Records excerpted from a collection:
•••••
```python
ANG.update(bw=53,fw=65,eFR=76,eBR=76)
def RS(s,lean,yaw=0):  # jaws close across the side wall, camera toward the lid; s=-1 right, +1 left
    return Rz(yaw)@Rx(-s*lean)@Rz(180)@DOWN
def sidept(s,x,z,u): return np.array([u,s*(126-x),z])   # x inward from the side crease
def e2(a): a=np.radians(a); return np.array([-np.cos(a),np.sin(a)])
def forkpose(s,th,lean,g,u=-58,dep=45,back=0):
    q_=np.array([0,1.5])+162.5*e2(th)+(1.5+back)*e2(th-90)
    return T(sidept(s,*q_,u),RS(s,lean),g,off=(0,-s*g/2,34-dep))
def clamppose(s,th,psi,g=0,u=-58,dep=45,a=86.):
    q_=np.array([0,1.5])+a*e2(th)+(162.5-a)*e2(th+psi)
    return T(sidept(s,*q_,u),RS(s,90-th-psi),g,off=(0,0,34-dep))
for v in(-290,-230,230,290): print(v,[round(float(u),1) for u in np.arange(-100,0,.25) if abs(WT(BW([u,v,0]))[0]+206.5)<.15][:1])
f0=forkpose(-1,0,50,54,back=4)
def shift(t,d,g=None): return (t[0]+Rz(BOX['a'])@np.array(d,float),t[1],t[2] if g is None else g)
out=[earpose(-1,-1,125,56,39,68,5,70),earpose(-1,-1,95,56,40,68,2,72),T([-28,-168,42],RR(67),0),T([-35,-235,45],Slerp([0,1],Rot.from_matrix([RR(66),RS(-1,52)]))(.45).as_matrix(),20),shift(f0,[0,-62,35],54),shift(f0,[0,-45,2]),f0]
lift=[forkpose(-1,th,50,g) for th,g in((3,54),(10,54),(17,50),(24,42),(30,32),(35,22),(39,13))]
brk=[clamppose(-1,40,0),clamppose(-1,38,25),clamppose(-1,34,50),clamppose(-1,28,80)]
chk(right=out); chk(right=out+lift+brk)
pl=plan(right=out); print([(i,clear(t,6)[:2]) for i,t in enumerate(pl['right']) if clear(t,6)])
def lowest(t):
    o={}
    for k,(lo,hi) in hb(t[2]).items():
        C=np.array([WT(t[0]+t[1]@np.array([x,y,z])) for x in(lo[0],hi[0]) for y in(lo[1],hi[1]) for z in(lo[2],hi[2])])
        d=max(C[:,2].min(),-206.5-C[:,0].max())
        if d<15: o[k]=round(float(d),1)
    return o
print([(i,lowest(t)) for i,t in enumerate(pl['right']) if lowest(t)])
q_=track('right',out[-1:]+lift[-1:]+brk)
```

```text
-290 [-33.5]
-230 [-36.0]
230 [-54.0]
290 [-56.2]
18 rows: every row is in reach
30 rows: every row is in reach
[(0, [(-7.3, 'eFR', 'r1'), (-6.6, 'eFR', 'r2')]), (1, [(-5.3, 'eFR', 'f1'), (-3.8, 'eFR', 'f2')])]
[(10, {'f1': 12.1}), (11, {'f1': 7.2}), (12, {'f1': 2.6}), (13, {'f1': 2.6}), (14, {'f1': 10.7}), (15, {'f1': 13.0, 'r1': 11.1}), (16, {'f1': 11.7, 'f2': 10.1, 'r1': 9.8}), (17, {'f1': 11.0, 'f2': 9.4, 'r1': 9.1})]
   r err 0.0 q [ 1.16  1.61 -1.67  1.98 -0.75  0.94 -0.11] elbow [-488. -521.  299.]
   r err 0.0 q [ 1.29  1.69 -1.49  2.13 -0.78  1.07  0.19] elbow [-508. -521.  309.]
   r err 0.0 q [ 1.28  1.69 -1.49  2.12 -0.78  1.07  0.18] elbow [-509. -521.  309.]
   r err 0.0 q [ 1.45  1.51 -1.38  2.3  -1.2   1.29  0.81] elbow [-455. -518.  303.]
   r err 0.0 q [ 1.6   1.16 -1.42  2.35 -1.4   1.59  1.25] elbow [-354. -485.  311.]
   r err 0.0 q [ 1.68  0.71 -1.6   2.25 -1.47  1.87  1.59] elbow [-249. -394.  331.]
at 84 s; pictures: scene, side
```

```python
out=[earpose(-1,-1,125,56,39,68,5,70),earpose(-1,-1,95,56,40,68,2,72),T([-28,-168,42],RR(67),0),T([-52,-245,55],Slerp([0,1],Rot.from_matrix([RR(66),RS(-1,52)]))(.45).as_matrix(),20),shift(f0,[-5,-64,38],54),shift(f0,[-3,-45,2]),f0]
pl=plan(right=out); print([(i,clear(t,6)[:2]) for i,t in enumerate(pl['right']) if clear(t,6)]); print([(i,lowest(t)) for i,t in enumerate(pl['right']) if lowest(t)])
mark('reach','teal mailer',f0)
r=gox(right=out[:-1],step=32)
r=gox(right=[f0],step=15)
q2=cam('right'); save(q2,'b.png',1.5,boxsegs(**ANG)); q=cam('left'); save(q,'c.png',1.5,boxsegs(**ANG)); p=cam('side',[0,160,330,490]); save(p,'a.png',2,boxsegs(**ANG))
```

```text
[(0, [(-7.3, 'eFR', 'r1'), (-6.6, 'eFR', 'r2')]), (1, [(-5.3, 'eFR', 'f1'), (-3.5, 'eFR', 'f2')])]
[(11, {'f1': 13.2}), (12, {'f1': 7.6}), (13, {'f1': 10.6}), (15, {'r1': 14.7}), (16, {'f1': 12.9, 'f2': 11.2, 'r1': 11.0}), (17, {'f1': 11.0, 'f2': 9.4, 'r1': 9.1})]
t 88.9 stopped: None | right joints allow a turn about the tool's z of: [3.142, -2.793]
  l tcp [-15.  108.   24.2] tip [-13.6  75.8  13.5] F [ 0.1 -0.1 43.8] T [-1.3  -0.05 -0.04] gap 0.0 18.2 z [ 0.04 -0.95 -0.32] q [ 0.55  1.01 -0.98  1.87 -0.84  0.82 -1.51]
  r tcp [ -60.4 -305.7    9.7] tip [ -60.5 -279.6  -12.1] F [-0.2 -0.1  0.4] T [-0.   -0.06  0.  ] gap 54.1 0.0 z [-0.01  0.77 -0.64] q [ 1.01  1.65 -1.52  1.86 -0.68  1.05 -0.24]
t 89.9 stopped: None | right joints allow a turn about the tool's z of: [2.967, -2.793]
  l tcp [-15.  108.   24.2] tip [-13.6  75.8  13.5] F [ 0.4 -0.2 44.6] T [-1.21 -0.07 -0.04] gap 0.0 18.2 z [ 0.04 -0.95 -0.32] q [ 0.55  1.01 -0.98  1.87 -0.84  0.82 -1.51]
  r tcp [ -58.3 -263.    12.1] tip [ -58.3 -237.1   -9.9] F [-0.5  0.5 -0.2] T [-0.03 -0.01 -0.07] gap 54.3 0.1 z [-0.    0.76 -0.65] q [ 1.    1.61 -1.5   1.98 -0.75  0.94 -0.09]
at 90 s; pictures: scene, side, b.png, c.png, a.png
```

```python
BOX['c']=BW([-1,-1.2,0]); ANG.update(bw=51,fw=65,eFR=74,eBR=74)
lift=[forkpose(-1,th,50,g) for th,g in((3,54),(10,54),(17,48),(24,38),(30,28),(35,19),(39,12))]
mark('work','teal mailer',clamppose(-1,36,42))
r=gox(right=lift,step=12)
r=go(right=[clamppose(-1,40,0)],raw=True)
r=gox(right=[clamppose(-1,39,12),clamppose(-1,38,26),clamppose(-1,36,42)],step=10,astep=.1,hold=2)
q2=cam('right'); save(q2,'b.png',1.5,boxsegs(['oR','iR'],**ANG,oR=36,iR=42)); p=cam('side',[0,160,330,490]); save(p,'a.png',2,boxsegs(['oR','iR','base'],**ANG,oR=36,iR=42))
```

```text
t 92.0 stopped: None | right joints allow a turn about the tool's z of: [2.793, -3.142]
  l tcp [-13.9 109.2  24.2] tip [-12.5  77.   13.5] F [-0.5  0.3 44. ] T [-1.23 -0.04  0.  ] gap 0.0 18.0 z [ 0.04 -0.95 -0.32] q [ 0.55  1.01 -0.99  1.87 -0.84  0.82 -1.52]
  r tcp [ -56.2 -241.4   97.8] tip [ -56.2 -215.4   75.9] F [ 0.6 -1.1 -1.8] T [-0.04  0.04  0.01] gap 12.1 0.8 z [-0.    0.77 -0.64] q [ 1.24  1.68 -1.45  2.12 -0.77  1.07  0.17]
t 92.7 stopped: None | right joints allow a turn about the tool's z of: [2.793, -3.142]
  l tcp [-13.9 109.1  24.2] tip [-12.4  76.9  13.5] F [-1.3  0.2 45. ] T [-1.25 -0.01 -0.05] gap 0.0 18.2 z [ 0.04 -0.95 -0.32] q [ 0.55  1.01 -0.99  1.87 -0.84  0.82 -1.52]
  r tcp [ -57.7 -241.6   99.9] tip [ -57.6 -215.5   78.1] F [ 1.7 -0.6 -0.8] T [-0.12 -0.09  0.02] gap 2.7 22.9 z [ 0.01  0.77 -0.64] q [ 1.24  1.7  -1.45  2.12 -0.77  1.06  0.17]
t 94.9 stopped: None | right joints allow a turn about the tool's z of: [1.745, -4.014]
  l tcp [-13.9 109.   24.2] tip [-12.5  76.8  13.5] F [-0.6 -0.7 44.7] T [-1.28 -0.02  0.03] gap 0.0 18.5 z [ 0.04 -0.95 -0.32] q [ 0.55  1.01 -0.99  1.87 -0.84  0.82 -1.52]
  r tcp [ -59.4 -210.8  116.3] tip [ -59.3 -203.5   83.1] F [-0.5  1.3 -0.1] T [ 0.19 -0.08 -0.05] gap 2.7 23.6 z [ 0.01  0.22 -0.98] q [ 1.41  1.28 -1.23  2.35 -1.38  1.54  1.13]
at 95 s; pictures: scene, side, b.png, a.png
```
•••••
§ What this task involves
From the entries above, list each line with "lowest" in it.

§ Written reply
def lowest(t):
print([(i,lowest(t)) for i,t in enumerate(pl['right']) if lowest(t)])
pl=plan(right=out); print([(i,clear(t,6)[:2]) for i,t in enumerate(pl['right']) if clear(t,6)]); print([(i,lowest(t)) for i,t in enumerate(pl['right']) if lowest(t)])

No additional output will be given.